В мире этого нового — федотовского — бидермайера все великое и прекрасное (или все ужасное) приобретает свой собственный масштаб. Смысл всей жизни человека («маленького человека», но это значит человека вообще, потому что в новом бидермайере в принципе нет других, не «маленьких») может быть сосредоточен, например, в новой шинели, и катастрофа — крушение мира — может произойти из-за потери этой шинели. Чем-то вроде потери шинели может быть смерть Фидельки, любимой собачки барыни. Разумеется, обычно эти сюжеты трактуются в советской литературе о Федотове как комические; так, по словам Н. Г. Машковцева, «в Смерти Фидельки, где самая ничтожность происшествия представляет комический контраст с трагической жестикуляцией и гримасами действующих лиц» [446] . Это совершенно типичное непонимание проблем бидермайера — человеком эпохи «героической» этики. Машковцев — человек эпохи Тредиаковского и Ломоносова [447] , а не Гоголя времен «Шинели» (из которой, по распространенному и приписываемому Достоевскому мнению, вышла вся последующая русская литература). С его точки зрения смерть Акакия Акакиевича (чем он, в сущности, отличается даже не от барыни, а от самой Фидельки в мире, где всем предназначена общая судьба?) из-за отнятой шинели не менее смешна, это тоже — анекдот, курьез, даже обличительная сатира.
446
Машковцев Н. Г. П. А. Федотов // Очерки по истории русского искусства. М., 1954. С. 154.
447
Если предположить, что культурное развитие носит циклический характер (и каждая эпоха имеет начало, кульминацию и финал), то люди определенных стадий каждого культурного цикла будут в каком-то смысле близки друг другу. Так, деятельный человек (в том числе интеллектуал) сталинской эпохи, считающий искусство одним из инструментов практического преобразования мира, чуждый сомнениям, презирающий внутреннюю слабость и сентиментальность, ближе к человеку времен Петра I, Анны Иоанновны и Елизаветы (вроде Меншикова, Миниха или Петра Шувалова), чем к человеку эпохи Николая II; ему понятнее поэзия Ломоносова, чем проза позднего Чехова, и, соответственно, интереснее сюжеты Лосенко, чем Федотова (не говоря уже о Серове). Следствием этого стадиального совпадения или несовпадения является не только наличие или отсутствие интереса, но и различная трактовка — того же Федотова.

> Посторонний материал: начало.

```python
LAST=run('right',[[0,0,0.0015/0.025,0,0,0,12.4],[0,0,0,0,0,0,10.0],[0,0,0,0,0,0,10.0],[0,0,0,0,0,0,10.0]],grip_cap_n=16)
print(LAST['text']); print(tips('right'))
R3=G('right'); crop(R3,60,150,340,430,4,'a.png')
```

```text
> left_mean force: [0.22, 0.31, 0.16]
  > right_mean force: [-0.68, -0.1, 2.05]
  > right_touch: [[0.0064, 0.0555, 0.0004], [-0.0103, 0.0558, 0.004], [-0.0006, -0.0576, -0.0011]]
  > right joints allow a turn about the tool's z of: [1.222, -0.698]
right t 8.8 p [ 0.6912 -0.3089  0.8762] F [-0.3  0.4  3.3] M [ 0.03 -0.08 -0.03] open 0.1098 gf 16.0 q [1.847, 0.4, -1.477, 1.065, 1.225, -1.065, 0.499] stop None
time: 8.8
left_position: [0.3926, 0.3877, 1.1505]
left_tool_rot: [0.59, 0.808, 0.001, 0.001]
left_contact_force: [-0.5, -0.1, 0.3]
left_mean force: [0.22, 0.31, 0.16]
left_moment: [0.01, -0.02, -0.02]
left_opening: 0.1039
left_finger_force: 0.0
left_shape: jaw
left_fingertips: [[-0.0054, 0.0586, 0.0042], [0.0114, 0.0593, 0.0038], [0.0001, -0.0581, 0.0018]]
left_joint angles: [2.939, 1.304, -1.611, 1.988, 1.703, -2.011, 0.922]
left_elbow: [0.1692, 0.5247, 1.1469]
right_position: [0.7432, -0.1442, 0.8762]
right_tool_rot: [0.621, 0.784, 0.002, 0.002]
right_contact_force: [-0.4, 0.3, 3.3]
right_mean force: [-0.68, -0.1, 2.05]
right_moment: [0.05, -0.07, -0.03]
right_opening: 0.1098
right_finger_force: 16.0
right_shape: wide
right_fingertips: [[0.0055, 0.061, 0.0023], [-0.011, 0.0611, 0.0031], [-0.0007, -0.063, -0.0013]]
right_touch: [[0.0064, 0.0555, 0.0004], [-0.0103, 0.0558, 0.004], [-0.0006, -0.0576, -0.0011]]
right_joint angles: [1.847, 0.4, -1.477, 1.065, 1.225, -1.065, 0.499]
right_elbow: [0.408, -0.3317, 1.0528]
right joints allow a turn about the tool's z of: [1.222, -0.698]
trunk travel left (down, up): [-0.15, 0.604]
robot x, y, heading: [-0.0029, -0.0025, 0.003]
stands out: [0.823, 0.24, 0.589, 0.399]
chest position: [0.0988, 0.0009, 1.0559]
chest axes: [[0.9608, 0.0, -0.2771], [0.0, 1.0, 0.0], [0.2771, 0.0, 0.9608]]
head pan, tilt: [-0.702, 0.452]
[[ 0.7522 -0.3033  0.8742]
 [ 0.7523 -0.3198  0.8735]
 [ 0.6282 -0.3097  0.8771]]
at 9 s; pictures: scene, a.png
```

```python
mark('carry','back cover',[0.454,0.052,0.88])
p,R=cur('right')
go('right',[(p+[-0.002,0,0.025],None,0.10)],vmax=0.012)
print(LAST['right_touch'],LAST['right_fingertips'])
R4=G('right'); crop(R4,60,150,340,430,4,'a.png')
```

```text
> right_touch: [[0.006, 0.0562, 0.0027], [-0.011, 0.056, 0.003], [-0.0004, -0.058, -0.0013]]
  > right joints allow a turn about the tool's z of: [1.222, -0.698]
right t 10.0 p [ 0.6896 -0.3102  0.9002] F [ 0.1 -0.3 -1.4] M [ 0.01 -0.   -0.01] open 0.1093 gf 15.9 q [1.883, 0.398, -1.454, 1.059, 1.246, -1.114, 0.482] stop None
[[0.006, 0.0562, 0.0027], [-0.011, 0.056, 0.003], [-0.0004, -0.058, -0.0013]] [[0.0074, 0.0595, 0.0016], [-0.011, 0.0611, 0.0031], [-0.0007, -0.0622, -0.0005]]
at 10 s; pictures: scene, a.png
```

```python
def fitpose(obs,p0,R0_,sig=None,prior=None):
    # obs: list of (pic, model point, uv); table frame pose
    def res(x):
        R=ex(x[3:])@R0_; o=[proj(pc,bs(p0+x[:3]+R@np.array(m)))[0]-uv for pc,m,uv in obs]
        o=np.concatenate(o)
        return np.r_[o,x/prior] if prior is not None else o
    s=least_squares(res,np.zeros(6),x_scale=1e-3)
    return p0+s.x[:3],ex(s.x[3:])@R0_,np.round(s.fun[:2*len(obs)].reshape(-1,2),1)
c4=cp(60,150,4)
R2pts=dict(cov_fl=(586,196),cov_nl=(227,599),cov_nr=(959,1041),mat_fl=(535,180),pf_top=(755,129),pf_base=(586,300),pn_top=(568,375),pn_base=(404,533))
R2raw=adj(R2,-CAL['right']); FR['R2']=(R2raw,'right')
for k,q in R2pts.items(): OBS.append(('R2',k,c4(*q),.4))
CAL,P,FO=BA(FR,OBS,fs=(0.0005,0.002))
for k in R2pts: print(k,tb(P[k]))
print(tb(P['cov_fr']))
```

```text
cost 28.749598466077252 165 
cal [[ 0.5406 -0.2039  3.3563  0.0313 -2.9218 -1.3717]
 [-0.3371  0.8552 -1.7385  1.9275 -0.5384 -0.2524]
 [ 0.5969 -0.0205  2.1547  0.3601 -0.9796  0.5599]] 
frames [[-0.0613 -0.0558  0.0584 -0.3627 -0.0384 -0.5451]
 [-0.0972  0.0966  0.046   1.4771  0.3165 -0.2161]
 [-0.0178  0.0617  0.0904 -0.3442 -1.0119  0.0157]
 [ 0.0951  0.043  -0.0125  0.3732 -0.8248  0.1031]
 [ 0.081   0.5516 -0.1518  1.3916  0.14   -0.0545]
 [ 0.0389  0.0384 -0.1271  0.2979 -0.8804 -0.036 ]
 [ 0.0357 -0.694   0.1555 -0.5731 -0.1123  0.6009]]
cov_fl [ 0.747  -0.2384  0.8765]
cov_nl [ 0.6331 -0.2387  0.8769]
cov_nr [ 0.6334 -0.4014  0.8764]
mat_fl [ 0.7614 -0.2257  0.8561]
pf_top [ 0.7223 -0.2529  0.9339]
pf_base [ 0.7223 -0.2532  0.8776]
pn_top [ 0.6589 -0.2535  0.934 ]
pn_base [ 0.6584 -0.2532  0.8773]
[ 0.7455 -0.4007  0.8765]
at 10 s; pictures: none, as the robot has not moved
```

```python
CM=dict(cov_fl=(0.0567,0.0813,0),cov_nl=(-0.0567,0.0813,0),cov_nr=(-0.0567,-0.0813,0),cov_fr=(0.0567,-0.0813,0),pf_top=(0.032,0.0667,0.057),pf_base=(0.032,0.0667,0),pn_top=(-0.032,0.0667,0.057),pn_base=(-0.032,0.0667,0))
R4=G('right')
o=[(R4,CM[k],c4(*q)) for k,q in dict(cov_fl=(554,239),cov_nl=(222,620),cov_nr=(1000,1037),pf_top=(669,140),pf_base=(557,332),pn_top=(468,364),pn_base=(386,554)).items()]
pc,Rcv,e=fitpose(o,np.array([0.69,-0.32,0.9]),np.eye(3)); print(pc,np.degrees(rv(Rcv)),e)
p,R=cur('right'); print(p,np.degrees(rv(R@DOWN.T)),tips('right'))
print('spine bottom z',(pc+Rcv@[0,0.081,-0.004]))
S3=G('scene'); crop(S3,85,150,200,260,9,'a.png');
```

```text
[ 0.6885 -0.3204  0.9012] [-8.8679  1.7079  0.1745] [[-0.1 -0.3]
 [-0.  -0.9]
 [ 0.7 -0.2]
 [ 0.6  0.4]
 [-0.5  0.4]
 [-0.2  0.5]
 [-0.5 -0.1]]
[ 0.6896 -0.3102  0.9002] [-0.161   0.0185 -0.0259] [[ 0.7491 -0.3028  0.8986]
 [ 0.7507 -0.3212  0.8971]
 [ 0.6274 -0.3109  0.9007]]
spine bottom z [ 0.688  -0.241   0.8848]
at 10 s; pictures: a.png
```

Здесь — в «Последствиях смерти Фидельки» и в «Художнике, женившемся без приданого» — принципиально важно появление фигуры художника с узнаваемыми чертами Федотова (фигура художника в «Фидельке» значительно важнее, чем фигура барыни, принадлежащей к «хогартовскому» сюжету). Введение себя в качестве фигуры участника (отказ от позиции резонера, сатирического комментатора) означает готовность разделить судьбу своих персонажей — описать ее как общую человеческую судьбу; означает смирение.
В «Художнике, женившемся без приданого» нет ничего собственно просветительского в значении XVIII века, нет ничего подлежащего осуждению и сатирическому осмеянию. Скорее здесь есть понимание невозможности величия и славы — всей этой мифологии брюлловского «артистизма», еще недавно столь актуального. Если это комедия (а это пока еще комедия), то просто комедия жалкой человеческой жизни, обреченной на ничтожество: женится художник без приданого или не женится без приданого (или вообще не женится никак), есть у него надежды на свой талант или нет этих надежд — финал будет одинаков. Это не «нравы» (не невежество, не легкомыслие и не пороки) — это судьба. Художник эпохи бидермайера — маленький человек, такой же, как и все остальные [448] .
448
Такого рода новый масштаб событий и людей представлен в европейском бидермайере Шпицвегом с его мирными обывателями и дилетантами — как бы учеными, художниками и поэтами. Творчество — это комедия (такая же, как любовь, сватовство, женитьба).